Previous studies have reported that ACL-reconstructed patients are less physically active compared with healthy matched controls [7, 22]. In Sweden, 34% of individuals between 16 and 64 years of age do not meet the WHO’s recommendation of 150–300 min of PA per week [10]. Clearly, the proportions of physical inactivity in the present study were lower, ranging from 4% at the 18 month follow-up to about 8%. From the perspective of preventing non-communicable diseases, this result appears promising. However, as these patients, at group level, had a high pre-injury level of PA, reflected by the Tegner, as well as the fact that the majority of patients stated that they were involved in some sort of organised PA before their injury, the proportion of physically inactive individuals must be regarded as too high. To better understand the PA habits of patients after ACL reconstruction and compare the proportions of patients involved in different types and frequencies of PA, a prospective cohort study with a sufficient number of patients using PROs in combination with device-based assessment approaches appears to be necessary [15, 21].

This study has some limitations that were taken into account before conclusions were drawn. First, a limited, yet homogeneous group of patients were included, as strict inclusion criteria were used. The fact that only a minority of patients had returned to their pre-injury PA level at 18 months after their ACL reconstruction resulted, however, in a limited group of included patients. Nevertheless, the results can be regard as generalisable to patients after ACL reconstruction at the age of 15–65 years, as no differences were seen with respect to patient demographics or anthropometrics at the 18-month follow-up between included patients and patients lost to follow-up. Second, the use of PROs and/or single questions to assess PA is associated with limitations [11, 21]. As the Tegner only reflects how knee strenuous the PA is, we combined the Tegner with a single question where patients were asked to enter the main PA in which they had participated during the last month. To assess the frequency of PA, another single question was used, developed, and tested for face validity by the research group. However, as for all subjective measurements of the frequency of PA, it is likely that the question regarding the frequency of PA is also associated with overestimation [11, 21]. Finally, no data with respect to frequency, type, and severity of possibly associated injuries were available. Therefore, identifying patients with associated injuries that may have influenced the patients’ postoperative PA was not possible.

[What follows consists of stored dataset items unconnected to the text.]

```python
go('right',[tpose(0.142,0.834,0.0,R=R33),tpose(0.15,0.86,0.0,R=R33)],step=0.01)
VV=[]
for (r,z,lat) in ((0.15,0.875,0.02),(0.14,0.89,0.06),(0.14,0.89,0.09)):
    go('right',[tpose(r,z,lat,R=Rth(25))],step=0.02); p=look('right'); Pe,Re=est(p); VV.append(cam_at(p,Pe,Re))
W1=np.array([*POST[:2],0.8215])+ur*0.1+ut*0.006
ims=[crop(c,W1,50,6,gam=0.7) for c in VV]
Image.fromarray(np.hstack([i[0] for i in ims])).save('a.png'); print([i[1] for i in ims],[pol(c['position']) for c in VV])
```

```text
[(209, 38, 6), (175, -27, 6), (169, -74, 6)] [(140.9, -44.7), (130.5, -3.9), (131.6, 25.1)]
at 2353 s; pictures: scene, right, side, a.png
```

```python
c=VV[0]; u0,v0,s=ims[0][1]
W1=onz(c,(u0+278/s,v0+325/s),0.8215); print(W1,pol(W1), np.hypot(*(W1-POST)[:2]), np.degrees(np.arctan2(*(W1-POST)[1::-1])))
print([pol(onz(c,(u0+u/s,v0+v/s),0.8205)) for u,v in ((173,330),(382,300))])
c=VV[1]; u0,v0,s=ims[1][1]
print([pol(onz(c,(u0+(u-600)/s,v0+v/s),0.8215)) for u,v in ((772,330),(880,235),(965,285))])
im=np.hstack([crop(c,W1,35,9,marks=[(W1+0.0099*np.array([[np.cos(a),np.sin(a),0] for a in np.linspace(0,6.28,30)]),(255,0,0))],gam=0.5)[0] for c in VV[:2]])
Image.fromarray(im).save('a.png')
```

Few previous studies have investigated the characteristics of patients who return to their previous level of PA and maintain at least the same level of PA in the medium-term perspective after an ACL reconstruction. Moreover, this study adds a description of the level, frequency, and type of PA participation during the first 5 years after surgery in a large cohort of patients.

Conclusion

Two out of three patients who have returned to their previous level of PA at 18 months can be expected to maintain that level, 3–5 years following ACL reconstruction. Patients who maintained their level of PA were mainly characterised by a higher level of psychological readiness, especially in patients who participated in knee-strenuous sport and were younger than 20 years of age. Regardless of what level of PA patients return to, 9 of 10 patients can be expected to meet the recommendations for PA and about 1 out of 3 patients can be expected to exercise regularly, three-to-seven times per week, mainly involved in strength training and running/jogging. However, the results of this study suggest that patients become more physically inactive over time, implicating the importance of clinicians helping patients find a suitable PA that may help patients maintain an active lifestyle.